Idee che, come già evidenziato nel corso dell’incontro d’inizio mese, tendono principalmente a mettere in campo azioni mirate innanzitutto a superare il luogo comune che vede Librino il Bronx di Catania, e azioni concrete per rendere reale quanto immaginato.
Perché è dal pensiero della Librino futura che nasce il documento elaborato e presentato stamattina, nato dai desideri di chi vive e lavora nel quartiere ma soprattutto di chi pensa che Catania possa rinascere proprio dal luogo oggi simbolo in negativo, ma dove il fermento sociale è alto. “Lo scorso 2 luglio – spiega Sara Fagone, della Cgil e coordinatrice della rete – abbiamo chiesto ai partecipanti di immaginare il quartiere tra dieci anni. Ogni idea è stata riportata su un post-it da cui sono nate le esigenze che chi vive qui considera primarie”.
Verde, spazi sociali, luoghi di cultura, ma soprattutto valorizzazione dell’esistente, mobilità e investimenti sulle persone. “E’ poco proficuo – si legge nel report – continuare a spendere soldi pubblici per riqualificare il quartiere da un punto di vista solo fisico. Se ad ogni euro speso in “pietre” non corrisponde un euro investito sulle persone, continueremo ad assistere a uno spreco”.

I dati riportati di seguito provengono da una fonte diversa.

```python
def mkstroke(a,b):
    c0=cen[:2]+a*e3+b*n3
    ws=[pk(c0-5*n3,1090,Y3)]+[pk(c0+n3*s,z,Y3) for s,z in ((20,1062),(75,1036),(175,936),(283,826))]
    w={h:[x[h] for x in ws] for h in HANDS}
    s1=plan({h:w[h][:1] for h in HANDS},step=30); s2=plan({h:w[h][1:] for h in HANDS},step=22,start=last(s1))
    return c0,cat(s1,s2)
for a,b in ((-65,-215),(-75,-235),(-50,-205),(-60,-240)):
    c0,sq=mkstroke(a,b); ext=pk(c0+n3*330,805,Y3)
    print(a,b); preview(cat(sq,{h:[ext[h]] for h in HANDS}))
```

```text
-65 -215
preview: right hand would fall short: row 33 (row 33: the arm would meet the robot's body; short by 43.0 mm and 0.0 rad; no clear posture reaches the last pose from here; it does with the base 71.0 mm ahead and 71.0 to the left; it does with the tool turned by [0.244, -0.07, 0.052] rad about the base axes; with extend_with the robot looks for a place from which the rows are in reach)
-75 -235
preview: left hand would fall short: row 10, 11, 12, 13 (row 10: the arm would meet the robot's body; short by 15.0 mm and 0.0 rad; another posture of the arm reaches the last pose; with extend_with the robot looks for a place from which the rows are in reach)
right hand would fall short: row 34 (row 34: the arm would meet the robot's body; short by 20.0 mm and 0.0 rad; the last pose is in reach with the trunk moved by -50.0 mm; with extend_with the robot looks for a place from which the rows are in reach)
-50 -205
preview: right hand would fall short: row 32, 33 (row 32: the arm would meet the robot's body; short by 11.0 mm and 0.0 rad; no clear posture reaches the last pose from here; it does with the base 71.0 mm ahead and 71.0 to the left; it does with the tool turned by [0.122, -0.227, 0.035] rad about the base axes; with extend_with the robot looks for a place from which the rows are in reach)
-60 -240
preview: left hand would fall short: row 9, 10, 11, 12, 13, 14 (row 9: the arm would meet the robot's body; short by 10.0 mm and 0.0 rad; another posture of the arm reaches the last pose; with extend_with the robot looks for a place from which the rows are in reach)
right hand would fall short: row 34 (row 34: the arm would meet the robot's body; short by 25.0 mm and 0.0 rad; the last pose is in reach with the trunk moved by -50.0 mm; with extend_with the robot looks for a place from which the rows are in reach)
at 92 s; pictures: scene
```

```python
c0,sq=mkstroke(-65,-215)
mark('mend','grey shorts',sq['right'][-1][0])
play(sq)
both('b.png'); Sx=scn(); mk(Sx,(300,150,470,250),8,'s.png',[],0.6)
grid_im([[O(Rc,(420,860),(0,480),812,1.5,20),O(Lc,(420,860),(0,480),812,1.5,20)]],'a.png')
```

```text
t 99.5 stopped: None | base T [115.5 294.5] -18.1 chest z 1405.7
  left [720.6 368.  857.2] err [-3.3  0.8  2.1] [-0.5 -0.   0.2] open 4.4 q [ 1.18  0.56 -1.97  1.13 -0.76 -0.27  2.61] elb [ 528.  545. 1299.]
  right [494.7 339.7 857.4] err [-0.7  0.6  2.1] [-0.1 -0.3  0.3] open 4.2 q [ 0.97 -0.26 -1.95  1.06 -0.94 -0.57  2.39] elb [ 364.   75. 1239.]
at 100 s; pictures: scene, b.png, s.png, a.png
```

“Solo coinvolgendo le persone in quella che è la loro realtà si contrasta l’anti politica e la cecità delle amministrazioni – ha aggiunto la Fagone che ha illustrato quanto emerso dal laboratorio insieme alla preside della Musco, Cristina Cascio, e a Eleonora Guzzetta, collaboratrice della rete e curatrice del blog realizzato dalle associazioni.

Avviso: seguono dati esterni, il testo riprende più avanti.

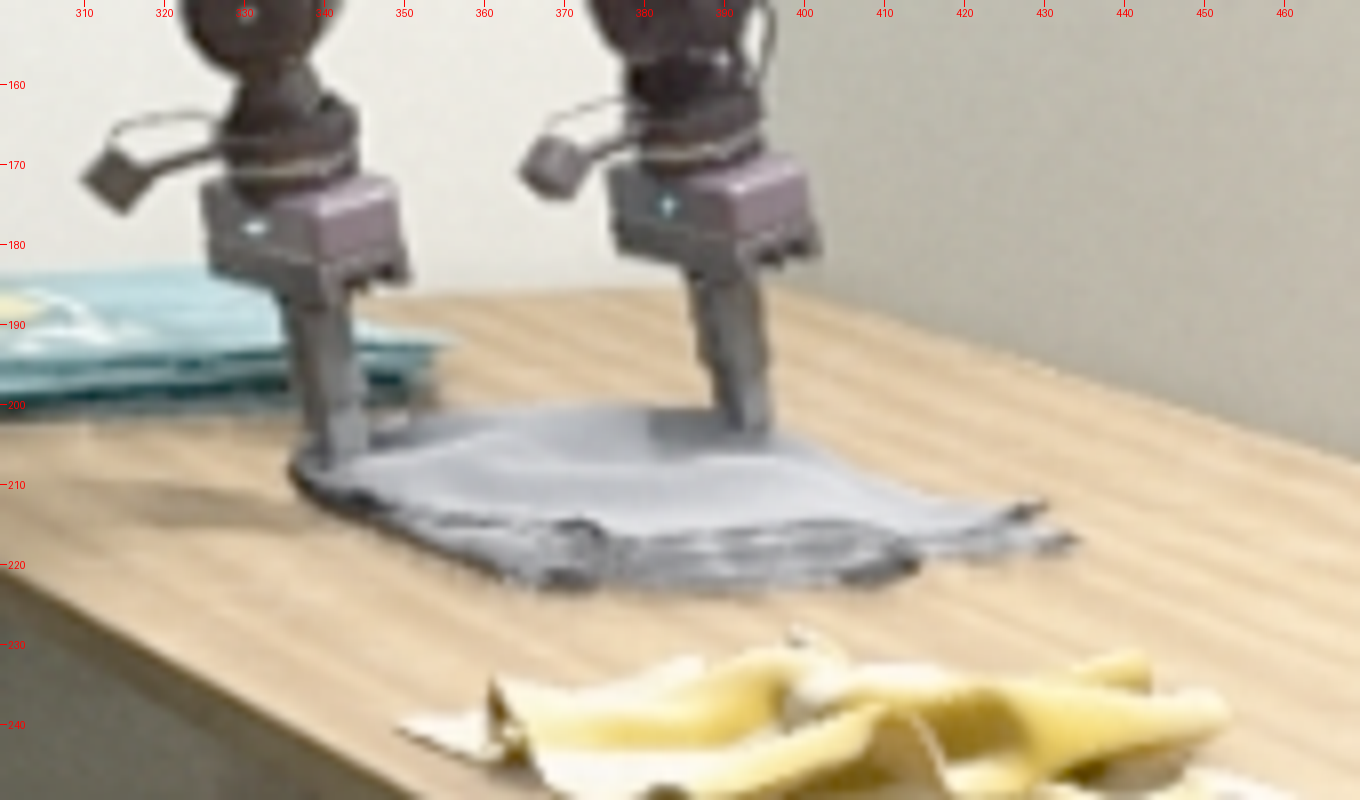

È questa un’altra novità della politica che parte dal basso: si chiama Librino Lab (l’indirizzo è Librinolab.wordpress.com) e sarà il luogo virtuale in cui le attività di cooperazione e progettazione continueranno e si allargheranno a chiunque volesse dare il proprio contributo. Anche perché, il mancato o il ridotto coinvolgimento della gente, della cittadinanza che conosce disagi e problematiche potrebbe portare gli amministratori a fare errori o, se non proprio a farne, a non realizzare azioni corrette.

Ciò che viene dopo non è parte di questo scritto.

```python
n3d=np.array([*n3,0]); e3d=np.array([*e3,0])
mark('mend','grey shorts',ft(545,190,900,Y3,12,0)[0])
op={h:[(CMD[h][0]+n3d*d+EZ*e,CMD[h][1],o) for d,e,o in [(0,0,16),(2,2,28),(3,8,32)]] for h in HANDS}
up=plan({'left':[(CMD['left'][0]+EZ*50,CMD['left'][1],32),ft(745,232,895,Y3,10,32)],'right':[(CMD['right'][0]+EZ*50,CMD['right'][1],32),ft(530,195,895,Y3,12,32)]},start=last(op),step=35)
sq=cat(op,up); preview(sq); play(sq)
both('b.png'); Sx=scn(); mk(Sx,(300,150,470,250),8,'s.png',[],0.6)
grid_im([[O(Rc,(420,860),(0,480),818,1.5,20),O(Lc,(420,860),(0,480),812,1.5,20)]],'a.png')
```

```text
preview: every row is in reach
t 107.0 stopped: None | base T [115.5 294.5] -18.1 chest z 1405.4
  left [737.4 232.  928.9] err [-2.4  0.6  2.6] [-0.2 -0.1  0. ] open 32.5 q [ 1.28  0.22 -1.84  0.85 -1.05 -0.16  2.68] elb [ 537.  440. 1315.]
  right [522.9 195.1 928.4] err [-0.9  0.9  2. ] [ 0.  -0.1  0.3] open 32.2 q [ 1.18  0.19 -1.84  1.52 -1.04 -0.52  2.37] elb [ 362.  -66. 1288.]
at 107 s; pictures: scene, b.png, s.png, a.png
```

Un esempio è il Librino express. Una richiesta, quella di potenziare il collegamento tra il quartiere e la città, avanzata proprio dalla rete di associazioni. “L’incremento del trasporto pubblico era una delle nostre richieste – ha sottolineato la Fagone. Abbiamo pensato che fosse un incentivo per noi e per i nostri abitanti. Mi sono informata bene e ho capito che verrà soppresso il 55. Per questo noi non prendiamo bene quanto deciso. Affatto. Se è vero che l’autobus ci metterà dieci minuti, è anche vero che le persone dovranno prendere navette per spostarsi all’interno del quartiere. Non mi sembra infine – ha concluso – che il Librino express effettui fermate dove sorgeranno gli istituti onnicomprensivi”.